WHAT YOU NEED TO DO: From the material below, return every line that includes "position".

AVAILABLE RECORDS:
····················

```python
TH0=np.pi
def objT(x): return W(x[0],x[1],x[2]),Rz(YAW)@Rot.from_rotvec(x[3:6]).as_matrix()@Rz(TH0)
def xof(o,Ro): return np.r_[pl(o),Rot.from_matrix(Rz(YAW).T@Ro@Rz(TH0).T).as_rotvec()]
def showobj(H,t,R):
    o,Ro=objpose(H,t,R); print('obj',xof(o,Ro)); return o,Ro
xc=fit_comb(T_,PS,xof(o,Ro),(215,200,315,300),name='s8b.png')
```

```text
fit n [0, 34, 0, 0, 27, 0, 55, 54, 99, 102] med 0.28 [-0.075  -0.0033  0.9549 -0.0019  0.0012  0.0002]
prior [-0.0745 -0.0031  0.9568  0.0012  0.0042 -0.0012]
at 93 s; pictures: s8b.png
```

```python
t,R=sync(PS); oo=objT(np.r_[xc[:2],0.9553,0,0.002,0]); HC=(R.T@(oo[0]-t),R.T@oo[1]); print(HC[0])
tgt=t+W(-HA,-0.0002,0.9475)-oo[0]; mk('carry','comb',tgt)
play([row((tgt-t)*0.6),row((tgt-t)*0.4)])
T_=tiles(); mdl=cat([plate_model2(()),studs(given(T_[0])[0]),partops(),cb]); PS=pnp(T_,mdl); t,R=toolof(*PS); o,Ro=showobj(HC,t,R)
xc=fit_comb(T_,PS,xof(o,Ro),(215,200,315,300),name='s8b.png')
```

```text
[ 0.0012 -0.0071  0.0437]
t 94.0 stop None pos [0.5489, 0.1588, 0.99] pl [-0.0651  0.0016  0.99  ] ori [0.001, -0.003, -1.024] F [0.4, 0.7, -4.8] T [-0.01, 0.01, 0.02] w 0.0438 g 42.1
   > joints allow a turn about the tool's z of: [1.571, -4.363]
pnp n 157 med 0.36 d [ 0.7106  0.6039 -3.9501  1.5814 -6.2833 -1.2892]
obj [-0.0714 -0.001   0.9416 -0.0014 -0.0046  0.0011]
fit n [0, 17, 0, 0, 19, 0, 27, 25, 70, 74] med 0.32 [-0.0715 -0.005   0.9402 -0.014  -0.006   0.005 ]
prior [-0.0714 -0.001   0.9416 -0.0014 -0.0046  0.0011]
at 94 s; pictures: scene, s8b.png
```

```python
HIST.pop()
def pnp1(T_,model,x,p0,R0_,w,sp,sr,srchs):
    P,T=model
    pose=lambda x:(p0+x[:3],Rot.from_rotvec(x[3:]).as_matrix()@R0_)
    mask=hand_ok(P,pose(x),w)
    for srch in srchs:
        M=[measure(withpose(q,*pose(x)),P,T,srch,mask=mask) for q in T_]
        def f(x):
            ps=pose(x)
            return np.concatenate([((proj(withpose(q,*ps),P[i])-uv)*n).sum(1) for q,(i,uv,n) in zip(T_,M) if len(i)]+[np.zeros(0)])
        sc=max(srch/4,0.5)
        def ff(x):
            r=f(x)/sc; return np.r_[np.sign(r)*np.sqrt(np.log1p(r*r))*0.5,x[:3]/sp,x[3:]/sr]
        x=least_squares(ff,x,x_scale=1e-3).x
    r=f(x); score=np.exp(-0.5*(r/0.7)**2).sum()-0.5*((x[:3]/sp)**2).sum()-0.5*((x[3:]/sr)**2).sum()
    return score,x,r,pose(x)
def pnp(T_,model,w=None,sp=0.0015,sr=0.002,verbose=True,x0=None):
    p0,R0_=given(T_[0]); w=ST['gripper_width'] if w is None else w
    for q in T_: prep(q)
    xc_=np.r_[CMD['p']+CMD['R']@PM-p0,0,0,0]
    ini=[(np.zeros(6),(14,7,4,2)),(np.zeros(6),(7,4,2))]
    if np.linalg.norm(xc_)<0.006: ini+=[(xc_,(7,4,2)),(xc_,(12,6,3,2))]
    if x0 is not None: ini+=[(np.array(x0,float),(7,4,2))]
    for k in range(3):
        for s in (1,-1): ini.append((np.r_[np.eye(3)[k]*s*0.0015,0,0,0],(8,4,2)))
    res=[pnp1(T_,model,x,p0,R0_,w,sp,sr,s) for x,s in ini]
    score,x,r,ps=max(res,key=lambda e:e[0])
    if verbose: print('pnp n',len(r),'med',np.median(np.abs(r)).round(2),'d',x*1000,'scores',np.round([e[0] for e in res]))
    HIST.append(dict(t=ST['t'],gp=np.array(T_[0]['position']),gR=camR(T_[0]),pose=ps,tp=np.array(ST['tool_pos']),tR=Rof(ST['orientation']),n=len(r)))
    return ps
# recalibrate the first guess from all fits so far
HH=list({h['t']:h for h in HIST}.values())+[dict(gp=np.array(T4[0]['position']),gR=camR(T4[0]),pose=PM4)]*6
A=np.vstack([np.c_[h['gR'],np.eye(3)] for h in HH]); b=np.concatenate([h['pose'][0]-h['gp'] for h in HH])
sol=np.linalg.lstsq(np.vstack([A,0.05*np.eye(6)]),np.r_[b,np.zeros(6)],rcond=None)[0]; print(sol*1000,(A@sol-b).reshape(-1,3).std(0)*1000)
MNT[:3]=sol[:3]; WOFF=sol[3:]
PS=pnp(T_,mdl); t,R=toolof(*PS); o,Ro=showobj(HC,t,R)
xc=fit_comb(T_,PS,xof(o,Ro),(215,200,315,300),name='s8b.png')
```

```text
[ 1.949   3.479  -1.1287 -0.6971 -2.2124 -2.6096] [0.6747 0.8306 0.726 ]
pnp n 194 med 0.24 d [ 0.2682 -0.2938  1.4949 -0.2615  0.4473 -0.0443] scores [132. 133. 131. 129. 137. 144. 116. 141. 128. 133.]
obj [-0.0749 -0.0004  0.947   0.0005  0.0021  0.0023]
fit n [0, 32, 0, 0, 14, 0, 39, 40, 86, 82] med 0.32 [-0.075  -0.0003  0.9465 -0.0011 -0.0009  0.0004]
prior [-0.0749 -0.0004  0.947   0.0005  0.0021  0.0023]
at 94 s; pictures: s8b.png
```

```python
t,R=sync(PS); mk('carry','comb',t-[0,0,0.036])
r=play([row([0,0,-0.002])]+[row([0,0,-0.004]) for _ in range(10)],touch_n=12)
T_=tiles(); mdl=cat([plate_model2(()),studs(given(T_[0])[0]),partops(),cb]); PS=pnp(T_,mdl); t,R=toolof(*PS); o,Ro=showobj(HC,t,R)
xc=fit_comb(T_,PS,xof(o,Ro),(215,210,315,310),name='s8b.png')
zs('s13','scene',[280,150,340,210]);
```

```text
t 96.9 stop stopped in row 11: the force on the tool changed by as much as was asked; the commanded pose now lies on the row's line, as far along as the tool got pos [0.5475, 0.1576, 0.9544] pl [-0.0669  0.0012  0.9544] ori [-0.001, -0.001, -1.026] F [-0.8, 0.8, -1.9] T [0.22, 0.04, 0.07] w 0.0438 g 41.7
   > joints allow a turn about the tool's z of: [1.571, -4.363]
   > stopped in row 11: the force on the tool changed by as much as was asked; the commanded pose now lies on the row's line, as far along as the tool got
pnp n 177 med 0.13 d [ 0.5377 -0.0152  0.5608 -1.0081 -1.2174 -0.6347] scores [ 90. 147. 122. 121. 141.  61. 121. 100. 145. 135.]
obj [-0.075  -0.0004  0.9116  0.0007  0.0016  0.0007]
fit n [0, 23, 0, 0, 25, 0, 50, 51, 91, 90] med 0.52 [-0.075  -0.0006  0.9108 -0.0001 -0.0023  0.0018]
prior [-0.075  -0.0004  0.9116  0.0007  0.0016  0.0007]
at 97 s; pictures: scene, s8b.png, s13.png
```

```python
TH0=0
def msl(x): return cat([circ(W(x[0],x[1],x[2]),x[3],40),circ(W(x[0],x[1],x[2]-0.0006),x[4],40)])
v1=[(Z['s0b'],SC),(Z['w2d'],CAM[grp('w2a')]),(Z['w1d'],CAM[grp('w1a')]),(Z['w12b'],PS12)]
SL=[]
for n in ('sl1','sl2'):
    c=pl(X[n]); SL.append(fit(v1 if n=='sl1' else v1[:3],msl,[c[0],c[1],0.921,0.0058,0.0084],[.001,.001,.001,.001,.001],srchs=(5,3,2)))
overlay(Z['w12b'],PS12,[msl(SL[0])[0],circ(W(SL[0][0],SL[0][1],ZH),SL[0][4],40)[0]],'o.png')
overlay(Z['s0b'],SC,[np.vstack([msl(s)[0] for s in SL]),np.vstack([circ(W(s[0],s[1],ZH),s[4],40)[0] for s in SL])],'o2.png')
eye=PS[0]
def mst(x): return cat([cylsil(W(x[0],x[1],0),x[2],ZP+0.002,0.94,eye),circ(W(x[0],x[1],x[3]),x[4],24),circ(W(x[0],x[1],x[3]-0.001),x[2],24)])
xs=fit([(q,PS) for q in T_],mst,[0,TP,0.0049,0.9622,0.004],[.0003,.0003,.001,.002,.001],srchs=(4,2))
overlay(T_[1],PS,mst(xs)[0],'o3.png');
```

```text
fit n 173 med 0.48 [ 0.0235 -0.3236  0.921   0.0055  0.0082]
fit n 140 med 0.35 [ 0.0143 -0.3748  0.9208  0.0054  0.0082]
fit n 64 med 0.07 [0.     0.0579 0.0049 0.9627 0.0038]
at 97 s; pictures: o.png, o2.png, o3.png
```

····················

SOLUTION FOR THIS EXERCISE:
    HIST.append(dict(t=ST['t'],gp=np.array(T_[0]['position']),gR=camR(T_[0]),pose=ps,tp=np.array(ST['tool_pos']),tR=Rof(ST['orientation']),n=len(r)))
HH=list({h['t']:h for h in HIST}.values())+[dict(gp=np.array(T4[0]['position']),gR=camR(T4[0]),pose=PM4)]*6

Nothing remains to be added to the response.